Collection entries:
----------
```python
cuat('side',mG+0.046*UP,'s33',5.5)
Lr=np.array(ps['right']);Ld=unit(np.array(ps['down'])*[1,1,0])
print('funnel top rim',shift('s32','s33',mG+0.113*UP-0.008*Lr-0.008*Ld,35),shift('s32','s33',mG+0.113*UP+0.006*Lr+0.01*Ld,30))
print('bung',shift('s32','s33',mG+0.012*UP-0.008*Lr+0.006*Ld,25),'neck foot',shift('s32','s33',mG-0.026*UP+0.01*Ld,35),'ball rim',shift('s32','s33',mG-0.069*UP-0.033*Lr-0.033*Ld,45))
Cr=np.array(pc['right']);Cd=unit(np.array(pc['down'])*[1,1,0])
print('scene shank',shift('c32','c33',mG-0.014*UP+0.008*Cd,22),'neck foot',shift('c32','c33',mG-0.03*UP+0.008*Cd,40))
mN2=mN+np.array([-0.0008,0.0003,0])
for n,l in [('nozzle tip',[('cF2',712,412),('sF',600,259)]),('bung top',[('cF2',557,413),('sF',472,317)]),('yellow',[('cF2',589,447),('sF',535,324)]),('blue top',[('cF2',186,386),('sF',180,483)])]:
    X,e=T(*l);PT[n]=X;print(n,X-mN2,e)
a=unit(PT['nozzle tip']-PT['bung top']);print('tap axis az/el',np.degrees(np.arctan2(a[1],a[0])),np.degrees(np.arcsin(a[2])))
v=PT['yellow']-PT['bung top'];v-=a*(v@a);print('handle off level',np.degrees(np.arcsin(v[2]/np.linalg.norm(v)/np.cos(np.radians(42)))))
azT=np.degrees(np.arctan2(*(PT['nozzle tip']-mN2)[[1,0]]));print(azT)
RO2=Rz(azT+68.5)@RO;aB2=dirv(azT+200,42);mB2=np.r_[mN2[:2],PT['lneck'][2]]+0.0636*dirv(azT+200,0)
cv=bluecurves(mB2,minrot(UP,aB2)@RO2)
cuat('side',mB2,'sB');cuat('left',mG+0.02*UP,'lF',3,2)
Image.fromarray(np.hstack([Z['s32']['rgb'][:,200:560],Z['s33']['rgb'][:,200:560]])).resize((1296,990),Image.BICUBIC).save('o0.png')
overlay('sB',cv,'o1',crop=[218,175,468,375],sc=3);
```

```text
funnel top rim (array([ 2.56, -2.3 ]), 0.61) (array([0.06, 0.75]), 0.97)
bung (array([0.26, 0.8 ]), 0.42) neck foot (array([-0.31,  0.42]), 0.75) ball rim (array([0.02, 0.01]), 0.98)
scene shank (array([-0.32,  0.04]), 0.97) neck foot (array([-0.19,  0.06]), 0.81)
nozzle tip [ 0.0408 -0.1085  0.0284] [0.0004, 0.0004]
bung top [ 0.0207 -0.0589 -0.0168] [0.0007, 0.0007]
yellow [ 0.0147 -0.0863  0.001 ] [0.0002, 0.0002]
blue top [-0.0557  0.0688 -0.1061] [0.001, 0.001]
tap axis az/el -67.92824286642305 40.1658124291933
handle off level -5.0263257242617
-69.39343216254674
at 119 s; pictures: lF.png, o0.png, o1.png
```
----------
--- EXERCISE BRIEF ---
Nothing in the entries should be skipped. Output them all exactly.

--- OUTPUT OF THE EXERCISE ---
```python
cuat('side',mG+0.046*UP,'s33',5.5)
Lr=np.array(ps['right']);Ld=unit(np.array(ps['down'])*[1,1,0])
print('funnel top rim',shift('s32','s33',mG+0.113*UP-0.008*Lr-0.008*Ld,35),shift('s32','s33',mG+0.113*UP+0.006*Lr+0.01*Ld,30))
print('bung',shift('s32','s33',mG+0.012*UP-0.008*Lr+0.006*Ld,25),'neck foot',shift('s32','s33',mG-0.026*UP+0.01*Ld,35),'ball rim',shift('s32','s33',mG-0.069*UP-0.033*Lr-0.033*Ld,45))
Cr=np.array(pc['right']);Cd=unit(np.array(pc['down'])*[1,1,0])
print('scene shank',shift('c32','c33',mG-0.014*UP+0.008*Cd,22),'neck foot',shift('c32','c33',mG-0.03*UP+0.008*Cd,40))
mN2=mN+np.array([-0.0008,0.0003,0])
for n,l in [('nozzle tip',[('cF2',712,412),('sF',600,259)]),('bung top',[('cF2',557,413),('sF',472,317)]),('yellow',[('cF2',589,447),('sF',535,324)]),('blue top',[('cF2',186,386),('sF',180,483)])]:
    X,e=T(*l);PT[n]=X;print(n,X-mN2,e)
a=unit(PT['nozzle tip']-PT['bung top']);print('tap axis az/el',np.degrees(np.arctan2(a[1],a[0])),np.degrees(np.arcsin(a[2])))
v=PT['yellow']-PT['bung top'];v-=a*(v@a);print('handle off level',np.degrees(np.arcsin(v[2]/np.linalg.norm(v)/np.cos(np.radians(42)))))
azT=np.degrees(np.arctan2(*(PT['nozzle tip']-mN2)[[1,0]]));print(azT)
RO2=Rz(azT+68.5)@RO;aB2=dirv(azT+200,42);mB2=np.r_[mN2[:2],PT['lneck'][2]]+0.0636*dirv(azT+200,0)
cv=bluecurves(mB2,minrot(UP,aB2)@RO2)
cuat('side',mB2,'sB');cuat('left',mG+0.02*UP,'lF',3,2)
Image.fromarray(np.hstack([Z['s32']['rgb'][:,200:560],Z['s33']['rgb'][:,200:560]])).resize((1296,990),Image.BICUBIC).save('o0.png')
overlay('sB',cv,'o1',crop=[218,175,468,375],sc=3);
```

```text
funnel top rim (array([ 2.56, -2.3 ]), 0.61) (array([0.06, 0.75]), 0.97)
bung (array([0.26, 0.8 ]), 0.42) neck foot (array([-0.31,  0.42]), 0.75) ball rim (array([0.02, 0.01]), 0.98)
scene shank (array([-0.32,  0.04]), 0.97) neck foot (array([-0.19,  0.06]), 0.81)
nozzle tip [ 0.0408 -0.1085  0.0284] [0.0004, 0.0004]
bung top [ 0.0207 -0.0589 -0.0168] [0.0007, 0.0007]
yellow [ 0.0147 -0.0863  0.001 ] [0.0002, 0.0002]
blue top [-0.0557  0.0688 -0.1061] [0.001, 0.001]
tap axis az/el -67.92824286642305 40.1658124291933
handle off level -5.0263257242617
-69.39343216254674
at 119 s; pictures: lF.png, o0.png, o1.png
```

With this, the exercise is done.